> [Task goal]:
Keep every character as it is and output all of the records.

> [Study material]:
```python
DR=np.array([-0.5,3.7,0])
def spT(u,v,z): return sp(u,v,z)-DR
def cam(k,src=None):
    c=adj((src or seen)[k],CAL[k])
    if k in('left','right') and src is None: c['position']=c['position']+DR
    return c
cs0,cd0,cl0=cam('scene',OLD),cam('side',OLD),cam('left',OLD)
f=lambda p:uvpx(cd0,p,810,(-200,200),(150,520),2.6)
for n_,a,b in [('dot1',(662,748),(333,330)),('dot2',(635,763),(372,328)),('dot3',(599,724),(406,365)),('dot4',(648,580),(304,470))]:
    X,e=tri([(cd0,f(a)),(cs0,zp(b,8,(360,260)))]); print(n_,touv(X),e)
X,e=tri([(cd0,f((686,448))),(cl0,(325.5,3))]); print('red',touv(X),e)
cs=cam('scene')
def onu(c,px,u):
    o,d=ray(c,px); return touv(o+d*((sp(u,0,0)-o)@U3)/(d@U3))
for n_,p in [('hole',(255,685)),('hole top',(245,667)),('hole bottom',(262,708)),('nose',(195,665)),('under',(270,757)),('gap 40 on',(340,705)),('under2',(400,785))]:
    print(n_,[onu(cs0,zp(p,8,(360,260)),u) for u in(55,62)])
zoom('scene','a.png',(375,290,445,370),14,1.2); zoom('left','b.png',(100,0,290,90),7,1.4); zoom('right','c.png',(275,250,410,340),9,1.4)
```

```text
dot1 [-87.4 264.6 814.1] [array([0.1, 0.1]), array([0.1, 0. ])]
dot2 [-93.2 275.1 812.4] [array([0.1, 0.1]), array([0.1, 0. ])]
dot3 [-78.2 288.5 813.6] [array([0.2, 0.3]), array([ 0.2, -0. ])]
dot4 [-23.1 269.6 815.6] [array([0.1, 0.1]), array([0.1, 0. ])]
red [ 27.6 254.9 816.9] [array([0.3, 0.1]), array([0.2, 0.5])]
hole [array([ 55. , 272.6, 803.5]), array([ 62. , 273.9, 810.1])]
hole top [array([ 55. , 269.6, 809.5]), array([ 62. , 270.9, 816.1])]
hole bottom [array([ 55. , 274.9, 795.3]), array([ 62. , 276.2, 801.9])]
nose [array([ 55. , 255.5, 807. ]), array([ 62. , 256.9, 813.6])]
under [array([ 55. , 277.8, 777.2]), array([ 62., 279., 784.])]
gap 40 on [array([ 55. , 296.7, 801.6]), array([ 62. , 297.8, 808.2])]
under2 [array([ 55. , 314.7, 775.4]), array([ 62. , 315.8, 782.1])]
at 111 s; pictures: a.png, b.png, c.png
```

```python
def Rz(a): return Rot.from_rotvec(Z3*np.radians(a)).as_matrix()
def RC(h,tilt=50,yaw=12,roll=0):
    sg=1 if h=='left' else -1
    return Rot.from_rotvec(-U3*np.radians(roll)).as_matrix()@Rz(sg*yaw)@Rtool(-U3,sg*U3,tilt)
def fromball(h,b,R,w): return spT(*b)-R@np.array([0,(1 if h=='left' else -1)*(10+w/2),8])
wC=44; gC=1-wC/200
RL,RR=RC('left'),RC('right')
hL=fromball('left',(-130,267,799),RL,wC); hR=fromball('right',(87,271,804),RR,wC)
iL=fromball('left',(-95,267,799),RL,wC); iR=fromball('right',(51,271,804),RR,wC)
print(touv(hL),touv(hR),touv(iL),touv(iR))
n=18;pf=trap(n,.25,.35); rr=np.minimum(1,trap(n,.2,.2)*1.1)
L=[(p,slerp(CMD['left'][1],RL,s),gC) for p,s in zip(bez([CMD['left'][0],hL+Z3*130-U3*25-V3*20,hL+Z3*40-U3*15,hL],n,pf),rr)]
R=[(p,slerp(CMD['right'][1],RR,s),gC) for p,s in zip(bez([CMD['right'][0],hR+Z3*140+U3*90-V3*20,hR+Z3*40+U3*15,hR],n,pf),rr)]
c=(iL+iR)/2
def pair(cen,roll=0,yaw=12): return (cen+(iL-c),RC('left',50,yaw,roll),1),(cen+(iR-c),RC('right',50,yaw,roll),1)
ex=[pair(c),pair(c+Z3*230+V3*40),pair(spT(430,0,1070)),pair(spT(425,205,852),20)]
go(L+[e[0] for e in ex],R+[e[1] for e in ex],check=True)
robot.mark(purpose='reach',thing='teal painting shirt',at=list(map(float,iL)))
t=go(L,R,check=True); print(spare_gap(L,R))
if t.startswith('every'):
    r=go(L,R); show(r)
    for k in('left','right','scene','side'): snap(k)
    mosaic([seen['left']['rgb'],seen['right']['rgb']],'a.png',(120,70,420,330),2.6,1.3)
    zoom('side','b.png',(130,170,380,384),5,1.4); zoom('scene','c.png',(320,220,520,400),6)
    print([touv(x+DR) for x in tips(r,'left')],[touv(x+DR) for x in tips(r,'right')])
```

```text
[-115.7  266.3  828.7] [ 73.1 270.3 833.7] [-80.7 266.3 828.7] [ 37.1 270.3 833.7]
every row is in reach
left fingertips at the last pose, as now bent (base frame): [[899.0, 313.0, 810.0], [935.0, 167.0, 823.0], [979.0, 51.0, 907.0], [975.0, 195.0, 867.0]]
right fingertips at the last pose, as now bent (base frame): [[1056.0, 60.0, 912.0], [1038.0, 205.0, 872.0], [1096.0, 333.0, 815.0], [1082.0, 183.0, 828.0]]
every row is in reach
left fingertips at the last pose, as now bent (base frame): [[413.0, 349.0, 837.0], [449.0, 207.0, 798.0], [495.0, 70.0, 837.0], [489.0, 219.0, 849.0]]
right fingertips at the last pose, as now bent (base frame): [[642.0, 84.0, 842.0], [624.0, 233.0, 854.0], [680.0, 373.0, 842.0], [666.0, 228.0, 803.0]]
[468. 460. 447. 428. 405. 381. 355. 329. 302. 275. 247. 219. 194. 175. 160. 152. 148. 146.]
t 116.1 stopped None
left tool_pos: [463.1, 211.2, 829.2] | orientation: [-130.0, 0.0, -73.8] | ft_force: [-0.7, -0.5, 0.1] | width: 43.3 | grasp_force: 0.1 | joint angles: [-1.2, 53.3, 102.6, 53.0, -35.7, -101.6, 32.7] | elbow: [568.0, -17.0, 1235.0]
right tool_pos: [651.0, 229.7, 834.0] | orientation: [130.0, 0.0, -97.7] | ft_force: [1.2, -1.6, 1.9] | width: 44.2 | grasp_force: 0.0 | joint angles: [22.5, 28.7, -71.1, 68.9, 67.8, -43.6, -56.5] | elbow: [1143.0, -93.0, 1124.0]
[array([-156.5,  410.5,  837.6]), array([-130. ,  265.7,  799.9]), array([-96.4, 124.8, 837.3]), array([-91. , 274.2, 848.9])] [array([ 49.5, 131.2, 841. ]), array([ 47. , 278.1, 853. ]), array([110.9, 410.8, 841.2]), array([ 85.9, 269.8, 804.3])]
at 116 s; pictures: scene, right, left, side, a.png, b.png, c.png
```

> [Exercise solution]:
```python
DR=np.array([-0.5,3.7,0])
def spT(u,v,z): return sp(u,v,z)-DR
def cam(k,src=None):
    c=adj((src or seen)[k],CAL[k])
    if k in('left','right') and src is None: c['position']=c['position']+DR
    return c
cs0,cd0,cl0=cam('scene',OLD),cam('side',OLD),cam('left',OLD)
f=lambda p:uvpx(cd0,p,810,(-200,200),(150,520),2.6)
for n_,a,b in [('dot1',(662,748),(333,330)),('dot2',(635,763),(372,328)),('dot3',(599,724),(406,365)),('dot4',(648,580),(304,470))]:
    X,e=tri([(cd0,f(a)),(cs0,zp(b,8,(360,260)))]); print(n_,touv(X),e)
X,e=tri([(cd0,f((686,448))),(cl0,(325.5,3))]); print('red',touv(X),e)
cs=cam('scene')
def onu(c,px,u):
    o,d=ray(c,px); return touv(o+d*((sp(u,0,0)-o)@U3)/(d@U3))
for n_,p in [('hole',(255,685)),('hole top',(245,667)),('hole bottom',(262,708)),('nose',(195,665)),('under',(270,757)),('gap 40 on',(340,705)),('under2',(400,785))]:
    print(n_,[onu(cs0,zp(p,8,(360,260)),u) for u in(55,62)])
zoom('scene','a.png',(375,290,445,370),14,1.2); zoom('left','b.png',(100,0,290,90),7,1.4); zoom('right','c.png',(275,250,410,340),9,1.4)
```

```text
dot1 [-87.4 264.6 814.1] [array([0.1, 0.1]), array([0.1, 0. ])]
dot2 [-93.2 275.1 812.4] [array([0.1, 0.1]), array([0.1, 0. ])]
dot3 [-78.2 288.5 813.6] [array([0.2, 0.3]), array([ 0.2, -0. ])]
dot4 [-23.1 269.6 815.6] [array([0.1, 0.1]), array([0.1, 0. ])]
red [ 27.6 254.9 816.9] [array([0.3, 0.1]), array([0.2, 0.5])]
hole [array([ 55. , 272.6, 803.5]), array([ 62. , 273.9, 810.1])]
hole top [array([ 55. , 269.6, 809.5]), array([ 62. , 270.9, 816.1])]
hole bottom [array([ 55. , 274.9, 795.3]), array([ 62. , 276.2, 801.9])]
nose [array([ 55. , 255.5, 807. ]), array([ 62. , 256.9, 813.6])]
under [array([ 55. , 277.8, 777.2]), array([ 62., 279., 784.])]
gap 40 on [array([ 55. , 296.7, 801.6]), array([ 62. , 297.8, 808.2])]
under2 [array([ 55. , 314.7, 775.4]), array([ 62. , 315.8, 782.1])]
at 111 s; pictures: a.png, b.png, c.png
```

```python
def Rz(a): return Rot.from_rotvec(Z3*np.radians(a)).as_matrix()
def RC(h,tilt=50,yaw=12,roll=0):
    sg=1 if h=='left' else -1
    return Rot.from_rotvec(-U3*np.radians(roll)).as_matrix()@Rz(sg*yaw)@Rtool(-U3,sg*U3,tilt)
def fromball(h,b,R,w): return spT(*b)-R@np.array([0,(1 if h=='left' else -1)*(10+w/2),8])
wC=44; gC=1-wC/200
RL,RR=RC('left'),RC('right')
hL=fromball('left',(-130,267,799),RL,wC); hR=fromball('right',(87,271,804),RR,wC)
iL=fromball('left',(-95,267,799),RL,wC); iR=fromball('right',(51,271,804),RR,wC)
print(touv(hL),touv(hR),touv(iL),touv(iR))
n=18;pf=trap(n,.25,.35); rr=np.minimum(1,trap(n,.2,.2)*1.1)
L=[(p,slerp(CMD['left'][1],RL,s),gC) for p,s in zip(bez([CMD['left'][0],hL+Z3*130-U3*25-V3*20,hL+Z3*40-U3*15,hL],n,pf),rr)]
R=[(p,slerp(CMD['right'][1],RR,s),gC) for p,s in zip(bez([CMD['right'][0],hR+Z3*140+U3*90-V3*20,hR+Z3*40+U3*15,hR],n,pf),rr)]
c=(iL+iR)/2
def pair(cen,roll=0,yaw=12): return (cen+(iL-c),RC('left',50,yaw,roll),1),(cen+(iR-c),RC('right',50,yaw,roll),1)
ex=[pair(c),pair(c+Z3*230+V3*40),pair(spT(430,0,1070)),pair(spT(425,205,852),20)]
go(L+[e[0] for e in ex],R+[e[1] for e in ex],check=True)
robot.mark(purpose='reach',thing='teal painting shirt',at=list(map(float,iL)))
t=go(L,R,check=True); print(spare_gap(L,R))
if t.startswith('every'):
    r=go(L,R); show(r)
    for k in('left','right','scene','side'): snap(k)
    mosaic([seen['left']['rgb'],seen['right']['rgb']],'a.png',(120,70,420,330),2.6,1.3)
    zoom('side','b.png',(130,170,380,384),5,1.4); zoom('scene','c.png',(320,220,520,400),6)
    print([touv(x+DR) for x in tips(r,'left')],[touv(x+DR) for x in tips(r,'right')])
```

```text
[-115.7  266.3  828.7] [ 73.1 270.3 833.7] [-80.7 266.3 828.7] [ 37.1 270.3 833.7]
every row is in reach
left fingertips at the last pose, as now bent (base frame): [[899.0, 313.0, 810.0], [935.0, 167.0, 823.0], [979.0, 51.0, 907.0], [975.0, 195.0, 867.0]]
right fingertips at the last pose, as now bent (base frame): [[1056.0, 60.0, 912.0], [1038.0, 205.0, 872.0], [1096.0, 333.0, 815.0], [1082.0, 183.0, 828.0]]
every row is in reach
left fingertips at the last pose, as now bent (base frame): [[413.0, 349.0, 837.0], [449.0, 207.0, 798.0], [495.0, 70.0, 837.0], [489.0, 219.0, 849.0]]
right fingertips at the last pose, as now bent (base frame): [[642.0, 84.0, 842.0], [624.0, 233.0, 854.0], [680.0, 373.0, 842.0], [666.0, 228.0, 803.0]]
[468. 460. 447. 428. 405. 381. 355. 329. 302. 275. 247. 219. 194. 175. 160. 152. 148. 146.]
t 116.1 stopped None
left tool_pos: [463.1, 211.2, 829.2] | orientation: [-130.0, 0.0, -73.8] | ft_force: [-0.7, -0.5, 0.1] | width: 43.3 | grasp_force: 0.1 | joint angles: [-1.2, 53.3, 102.6, 53.0, -35.7, -101.6, 32.7] | elbow: [568.0, -17.0, 1235.0]
right tool_pos: [651.0, 229.7, 834.0] | orientation: [130.0, 0.0, -97.7] | ft_force: [1.2, -1.6, 1.9] | width: 44.2 | grasp_force: 0.0 | joint angles: [22.5, 28.7, -71.1, 68.9, 67.8, -43.6, -56.5] | elbow: [1143.0, -93.0, 1124.0]
[array([-156.5,  410.5,  837.6]), array([-130. ,  265.7,  799.9]), array([-96.4, 124.8, 837.3]), array([-91. , 274.2, 848.9])] [array([ 49.5, 131.2, 841. ]), array([ 47. , 278.1, 853. ]), array([110.9, 410.8, 841.2]), array([ 85.9, 269.8, 804.3])]
at 116 s; pictures: scene, right, left, side, a.png, b.png, c.png
```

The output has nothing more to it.